What worries you more then?

“I’m much more concerned about the drive to build AGI, even though I think they won’t be able to build it. It’s how it gets there that worries me; the solutionist ideology that I have been denouncing for a decade will further take root. Why should we trust Silicon Valley to solve political and social problems, even if they can build artificial intelligence? Is this a conscious decision we made as a society? I don’t believe it.”

Do you see opportunities?

“Asking this question about AI is like asking it about the calculator. Sure, it’s great if you have very specific tasks at your disposal. But I wouldn’t use the calculator to compose a symphony. Similarly, with the LLM (Large Language Model, or large linguistic models, ed.) you can drastically improve the style of the sentences you write.

It seems that soon he will be able to produce texts, scripts, very similar to those made by professionals.

“I highly doubt it. It will produce a lot of predictable rubbish, which just repeats what has been done before, but with a new twist. Hollywood is already very good at producing it even without an LLM. But some talented novelists and screenwriters will use LLM to create more beautiful and engaging sentences?I have no doubt.But they will be stupid to use them to generate plots – the heart of creative fiction.

This revolution is currently being led by private companies, with institutions occasionally trying to put a stop to it. Is it a danger?

“Yes, and my concern concerns the privatization of politics more than the privatization of the welfare state or public administration. I think robust democracies need a strong public sphere in which different conceptions of the common good and the good life can be articulated and challenged. We also need to have several reports as to why some problems. Let’s take a problem like poverty. Does it exist because the poor are financially irresponsible and need an app to educate them? Or does it exist because billionaires exploit loopholes in tax law? With Silicon Valley AGI, our natural impulse is to assume the former, because it’s a problem more easily solved with technology.

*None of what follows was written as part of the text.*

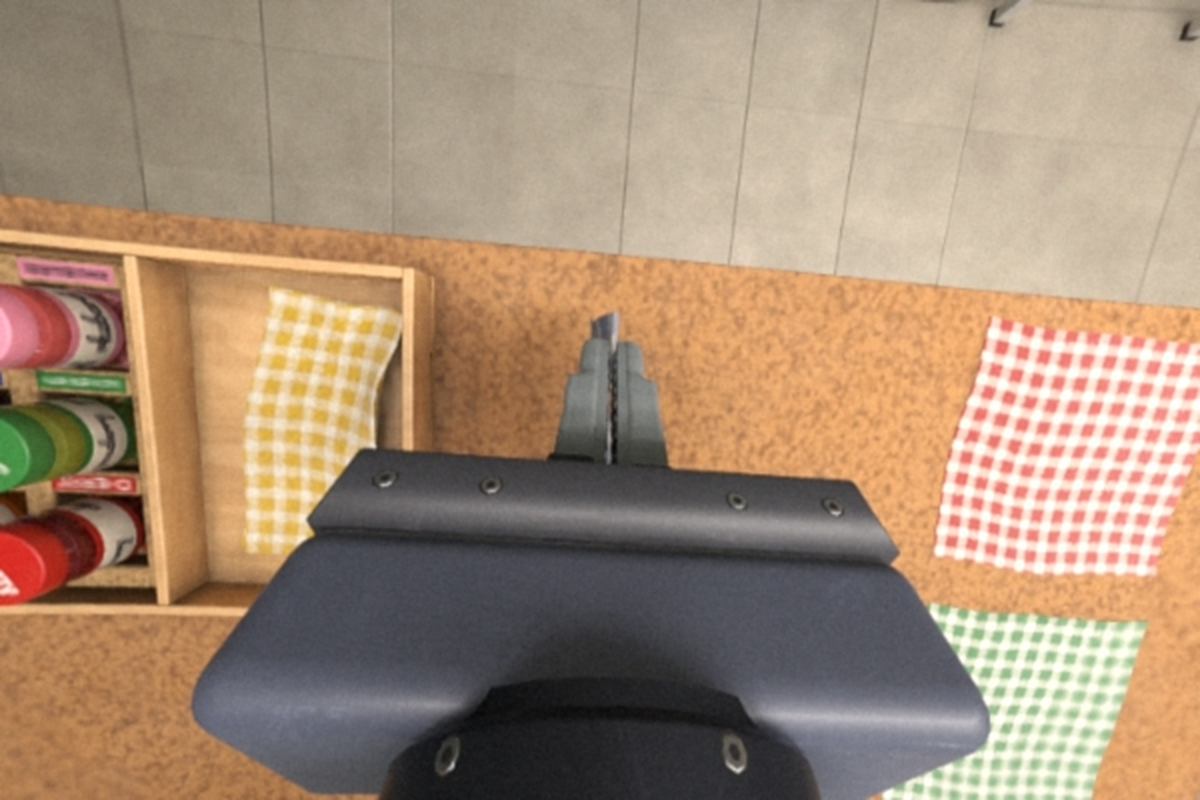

So there’s not even a debate; we limit ourselves to picking the lowest fruits. However, most of our problems are of the latter kind: they are structural and have powerful forces behind them, and we need a causal account of why they exist. But the Silicon Valley giants are not interested in such explanations; they want to commercialize their solutions and get rich in the process. What is impoverished in this process is our democracy”.

So what role should the institutions have? How should they address these challenges?

“First, they must limit the encroachment of tech giants on our public life. Where this is unavoidable, they must subject them to strong regulation and controls, both in terms of inputs (data and models) and outputs (forecasts). I would like them to also start building their own LLMs or at least invest in curating high quality datasets that can be fed into models built by others; such datasets are evidently public goods that must be produced in the way we build library collections. Otherwise, we end up with low-quality data discarded from online sources like Reddit. But governments must also strengthen the public sphere, the lifeblood of our democracy. This means funding and granting autonomy and independence to the public media. If they don’t, we’ll end up slipping further into the quagmire of solutionism, where we accept the simplest solution just because it’s clean and inefficient – ​​even if to most people it would seem unfair.”